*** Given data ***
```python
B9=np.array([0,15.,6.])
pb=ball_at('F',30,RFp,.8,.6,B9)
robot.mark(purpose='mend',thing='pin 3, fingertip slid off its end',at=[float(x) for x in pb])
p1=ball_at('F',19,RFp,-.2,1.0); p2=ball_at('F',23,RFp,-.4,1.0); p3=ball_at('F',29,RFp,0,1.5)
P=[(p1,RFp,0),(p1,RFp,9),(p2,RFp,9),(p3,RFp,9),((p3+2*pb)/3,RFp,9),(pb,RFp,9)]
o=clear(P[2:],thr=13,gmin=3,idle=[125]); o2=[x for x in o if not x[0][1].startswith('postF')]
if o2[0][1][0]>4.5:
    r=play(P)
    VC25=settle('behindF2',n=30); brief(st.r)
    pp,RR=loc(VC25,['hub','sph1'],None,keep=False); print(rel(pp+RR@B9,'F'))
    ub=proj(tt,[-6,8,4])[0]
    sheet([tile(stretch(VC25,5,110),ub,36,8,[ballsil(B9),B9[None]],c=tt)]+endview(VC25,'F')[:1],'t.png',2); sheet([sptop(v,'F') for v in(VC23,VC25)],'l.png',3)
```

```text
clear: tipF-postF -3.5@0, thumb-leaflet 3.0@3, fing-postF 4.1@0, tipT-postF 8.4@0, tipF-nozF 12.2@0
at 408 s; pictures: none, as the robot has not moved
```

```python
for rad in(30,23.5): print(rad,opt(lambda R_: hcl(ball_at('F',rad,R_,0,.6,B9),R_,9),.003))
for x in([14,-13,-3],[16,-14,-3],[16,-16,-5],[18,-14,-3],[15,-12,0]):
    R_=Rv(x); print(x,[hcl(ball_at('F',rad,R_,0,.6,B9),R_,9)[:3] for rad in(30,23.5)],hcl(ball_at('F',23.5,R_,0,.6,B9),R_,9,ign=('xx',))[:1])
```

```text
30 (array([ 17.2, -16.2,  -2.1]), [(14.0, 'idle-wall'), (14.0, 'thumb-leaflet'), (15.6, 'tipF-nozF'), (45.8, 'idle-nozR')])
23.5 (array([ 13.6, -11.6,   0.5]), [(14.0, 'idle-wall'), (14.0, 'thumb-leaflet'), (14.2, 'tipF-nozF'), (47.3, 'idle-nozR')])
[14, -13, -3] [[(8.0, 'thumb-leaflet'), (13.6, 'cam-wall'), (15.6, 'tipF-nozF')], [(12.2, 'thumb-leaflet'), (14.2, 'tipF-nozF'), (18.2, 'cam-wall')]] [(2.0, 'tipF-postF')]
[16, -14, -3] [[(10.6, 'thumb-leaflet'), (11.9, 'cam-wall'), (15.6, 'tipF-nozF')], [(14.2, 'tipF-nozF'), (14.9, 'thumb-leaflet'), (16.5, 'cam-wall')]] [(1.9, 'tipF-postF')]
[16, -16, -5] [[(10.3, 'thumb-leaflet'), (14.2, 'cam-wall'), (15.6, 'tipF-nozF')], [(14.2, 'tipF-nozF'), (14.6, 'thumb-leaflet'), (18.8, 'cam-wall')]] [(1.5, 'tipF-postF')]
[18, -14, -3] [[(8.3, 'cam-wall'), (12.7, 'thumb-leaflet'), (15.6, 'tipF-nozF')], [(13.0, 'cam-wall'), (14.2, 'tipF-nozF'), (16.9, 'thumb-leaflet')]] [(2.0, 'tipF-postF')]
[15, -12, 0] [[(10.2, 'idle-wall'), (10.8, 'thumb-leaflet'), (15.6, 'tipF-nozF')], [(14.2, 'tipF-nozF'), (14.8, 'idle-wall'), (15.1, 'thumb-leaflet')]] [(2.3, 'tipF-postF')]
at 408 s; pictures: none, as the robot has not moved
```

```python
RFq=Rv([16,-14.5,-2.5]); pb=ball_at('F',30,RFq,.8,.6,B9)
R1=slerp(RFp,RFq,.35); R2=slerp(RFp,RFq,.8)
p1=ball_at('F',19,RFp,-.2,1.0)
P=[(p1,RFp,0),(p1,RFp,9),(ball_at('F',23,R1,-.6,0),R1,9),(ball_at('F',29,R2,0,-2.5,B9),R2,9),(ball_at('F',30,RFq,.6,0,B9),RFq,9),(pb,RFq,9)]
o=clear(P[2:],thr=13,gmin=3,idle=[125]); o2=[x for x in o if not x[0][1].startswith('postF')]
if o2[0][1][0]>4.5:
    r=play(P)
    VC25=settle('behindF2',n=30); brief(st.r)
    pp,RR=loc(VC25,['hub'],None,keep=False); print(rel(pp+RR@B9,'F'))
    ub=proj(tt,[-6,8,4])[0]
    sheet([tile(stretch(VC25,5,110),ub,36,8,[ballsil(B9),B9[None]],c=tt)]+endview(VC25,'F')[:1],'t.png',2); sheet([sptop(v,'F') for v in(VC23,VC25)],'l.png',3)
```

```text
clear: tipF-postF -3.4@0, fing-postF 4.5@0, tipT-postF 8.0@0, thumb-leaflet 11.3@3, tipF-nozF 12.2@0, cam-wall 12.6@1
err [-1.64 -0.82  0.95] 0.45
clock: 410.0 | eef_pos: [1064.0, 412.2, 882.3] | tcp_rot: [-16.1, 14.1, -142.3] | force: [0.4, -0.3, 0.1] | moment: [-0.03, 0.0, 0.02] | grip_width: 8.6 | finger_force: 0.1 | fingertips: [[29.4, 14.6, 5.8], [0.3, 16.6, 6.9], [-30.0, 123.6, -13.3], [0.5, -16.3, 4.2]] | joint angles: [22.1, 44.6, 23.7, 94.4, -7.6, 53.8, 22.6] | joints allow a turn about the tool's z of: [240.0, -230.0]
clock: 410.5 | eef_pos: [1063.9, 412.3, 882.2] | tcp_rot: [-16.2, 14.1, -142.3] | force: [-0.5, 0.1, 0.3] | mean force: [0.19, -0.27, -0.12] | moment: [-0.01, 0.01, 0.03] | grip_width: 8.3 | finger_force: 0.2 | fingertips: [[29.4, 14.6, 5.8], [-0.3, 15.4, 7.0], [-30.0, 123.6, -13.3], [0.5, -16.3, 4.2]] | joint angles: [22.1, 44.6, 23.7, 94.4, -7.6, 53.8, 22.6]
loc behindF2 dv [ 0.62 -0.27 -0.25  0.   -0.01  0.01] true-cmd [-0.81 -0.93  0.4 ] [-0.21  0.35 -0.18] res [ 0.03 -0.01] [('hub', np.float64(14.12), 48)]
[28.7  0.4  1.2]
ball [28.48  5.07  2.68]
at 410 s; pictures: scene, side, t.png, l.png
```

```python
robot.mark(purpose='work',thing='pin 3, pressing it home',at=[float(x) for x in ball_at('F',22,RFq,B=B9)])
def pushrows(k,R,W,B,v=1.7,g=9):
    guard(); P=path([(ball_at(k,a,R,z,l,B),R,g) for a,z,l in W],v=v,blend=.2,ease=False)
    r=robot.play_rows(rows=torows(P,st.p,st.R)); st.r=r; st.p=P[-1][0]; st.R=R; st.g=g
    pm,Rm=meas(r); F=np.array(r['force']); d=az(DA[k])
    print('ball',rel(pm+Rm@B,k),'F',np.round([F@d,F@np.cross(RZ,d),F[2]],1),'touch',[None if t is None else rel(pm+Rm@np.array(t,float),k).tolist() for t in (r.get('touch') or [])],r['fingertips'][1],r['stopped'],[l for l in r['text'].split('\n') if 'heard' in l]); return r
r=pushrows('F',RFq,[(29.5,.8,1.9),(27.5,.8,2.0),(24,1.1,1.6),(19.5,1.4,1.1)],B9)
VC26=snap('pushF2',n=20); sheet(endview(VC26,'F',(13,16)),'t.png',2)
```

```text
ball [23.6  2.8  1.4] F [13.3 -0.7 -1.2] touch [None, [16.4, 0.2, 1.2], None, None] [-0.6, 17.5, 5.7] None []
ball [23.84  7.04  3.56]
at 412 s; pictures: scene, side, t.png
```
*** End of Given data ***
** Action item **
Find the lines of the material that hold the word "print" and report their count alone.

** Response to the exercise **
5